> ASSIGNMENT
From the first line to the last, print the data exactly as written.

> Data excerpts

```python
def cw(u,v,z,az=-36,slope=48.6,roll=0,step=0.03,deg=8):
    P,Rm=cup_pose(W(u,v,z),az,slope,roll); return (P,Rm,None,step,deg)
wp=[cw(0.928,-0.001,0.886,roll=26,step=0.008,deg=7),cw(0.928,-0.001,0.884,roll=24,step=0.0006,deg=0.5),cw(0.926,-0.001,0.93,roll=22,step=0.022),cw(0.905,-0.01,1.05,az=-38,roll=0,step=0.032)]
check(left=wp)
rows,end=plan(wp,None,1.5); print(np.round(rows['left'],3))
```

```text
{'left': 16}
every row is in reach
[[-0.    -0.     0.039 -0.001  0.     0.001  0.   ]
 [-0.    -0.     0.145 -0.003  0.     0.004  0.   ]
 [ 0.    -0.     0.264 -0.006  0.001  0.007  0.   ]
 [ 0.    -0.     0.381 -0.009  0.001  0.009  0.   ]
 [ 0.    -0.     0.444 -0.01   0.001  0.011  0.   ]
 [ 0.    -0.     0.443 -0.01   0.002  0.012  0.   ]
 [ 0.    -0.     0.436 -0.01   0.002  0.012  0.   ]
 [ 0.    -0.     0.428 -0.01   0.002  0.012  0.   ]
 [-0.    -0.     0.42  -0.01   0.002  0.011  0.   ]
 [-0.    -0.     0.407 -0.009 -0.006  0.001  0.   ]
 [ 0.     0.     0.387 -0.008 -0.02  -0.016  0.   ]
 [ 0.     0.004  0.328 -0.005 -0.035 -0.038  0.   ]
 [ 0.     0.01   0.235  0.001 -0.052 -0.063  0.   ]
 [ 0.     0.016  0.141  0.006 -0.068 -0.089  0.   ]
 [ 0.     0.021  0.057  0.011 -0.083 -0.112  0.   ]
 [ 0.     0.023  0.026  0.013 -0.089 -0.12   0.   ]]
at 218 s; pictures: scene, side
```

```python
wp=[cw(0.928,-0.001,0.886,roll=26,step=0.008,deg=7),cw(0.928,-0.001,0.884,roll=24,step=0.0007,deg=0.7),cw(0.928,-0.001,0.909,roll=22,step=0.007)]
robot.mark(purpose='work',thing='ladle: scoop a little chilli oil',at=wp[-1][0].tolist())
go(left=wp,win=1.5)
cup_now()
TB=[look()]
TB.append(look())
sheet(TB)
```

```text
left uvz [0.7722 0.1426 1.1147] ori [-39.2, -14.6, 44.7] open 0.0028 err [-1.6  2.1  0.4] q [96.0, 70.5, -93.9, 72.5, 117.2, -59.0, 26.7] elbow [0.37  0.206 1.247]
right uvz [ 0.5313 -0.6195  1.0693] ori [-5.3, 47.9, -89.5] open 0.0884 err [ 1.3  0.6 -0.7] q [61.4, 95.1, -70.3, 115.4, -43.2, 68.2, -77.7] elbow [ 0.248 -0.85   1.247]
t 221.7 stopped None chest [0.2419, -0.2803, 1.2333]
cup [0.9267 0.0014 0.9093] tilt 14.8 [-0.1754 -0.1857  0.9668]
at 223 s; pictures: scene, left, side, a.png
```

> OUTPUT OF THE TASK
```python
def cw(u,v,z,az=-36,slope=48.6,roll=0,step=0.03,deg=8):
    P,Rm=cup_pose(W(u,v,z),az,slope,roll); return (P,Rm,None,step,deg)
wp=[cw(0.928,-0.001,0.886,roll=26,step=0.008,deg=7),cw(0.928,-0.001,0.884,roll=24,step=0.0006,deg=0.5),cw(0.926,-0.001,0.93,roll=22,step=0.022),cw(0.905,-0.01,1.05,az=-38,roll=0,step=0.032)]
check(left=wp)
rows,end=plan(wp,None,1.5); print(np.round(rows['left'],3))
```

```text
{'left': 16}
every row is in reach
[[-0.    -0.     0.039 -0.001  0.     0.001  0.   ]
 [-0.    -0.     0.145 -0.003  0.     0.004  0.   ]
 [ 0.    -0.     0.264 -0.006  0.001  0.007  0.   ]
 [ 0.    -0.     0.381 -0.009  0.001  0.009  0.   ]
 [ 0.    -0.     0.444 -0.01   0.001  0.011  0.   ]
 [ 0.    -0.     0.443 -0.01   0.002  0.012  0.   ]
 [ 0.    -0.     0.436 -0.01   0.002  0.012  0.   ]
 [ 0.    -0.     0.428 -0.01   0.002  0.012  0.   ]
 [-0.    -0.     0.42  -0.01   0.002  0.011  0.   ]
 [-0.    -0.     0.407 -0.009 -0.006  0.001  0.   ]
 [ 0.     0.     0.387 -0.008 -0.02  -0.016  0.   ]
 [ 0.     0.004  0.328 -0.005 -0.035 -0.038  0.   ]
 [ 0.     0.01   0.235  0.001 -0.052 -0.063  0.   ]
 [ 0.     0.016  0.141  0.006 -0.068 -0.089  0.   ]
 [ 0.     0.021  0.057  0.011 -0.083 -0.112  0.   ]
 [ 0.     0.023  0.026  0.013 -0.089 -0.12   0.   ]]
at 218 s; pictures: scene, side
```

```python
wp=[cw(0.928,-0.001,0.886,roll=26,step=0.008,deg=7),cw(0.928,-0.001,0.884,roll=24,step=0.0007,deg=0.7),cw(0.928,-0.001,0.909,roll=22,step=0.007)]
robot.mark(purpose='work',thing='ladle: scoop a little chilli oil',at=wp[-1][0].tolist())
go(left=wp,win=1.5)
cup_now()
TB=[look()]
TB.append(look())
sheet(TB)
```

```text
left uvz [0.7722 0.1426 1.1147] ori [-39.2, -14.6, 44.7] open 0.0028 err [-1.6  2.1  0.4] q [96.0, 70.5, -93.9, 72.5, 117.2, -59.0, 26.7] elbow [0.37  0.206 1.247]
right uvz [ 0.5313 -0.6195  1.0693] ori [-5.3, 47.9, -89.5] open 0.0884 err [ 1.3  0.6 -0.7] q [61.4, 95.1, -70.3, 115.4, -43.2, 68.2, -77.7] elbow [ 0.248 -0.85   1.247]
t 221.7 stopped None chest [0.2419, -0.2803, 1.2333]
cup [0.9267 0.0014 0.9093] tilt 14.8 [-0.1754 -0.1857  0.9668]
at 223 s; pictures: scene, left, side, a.png
```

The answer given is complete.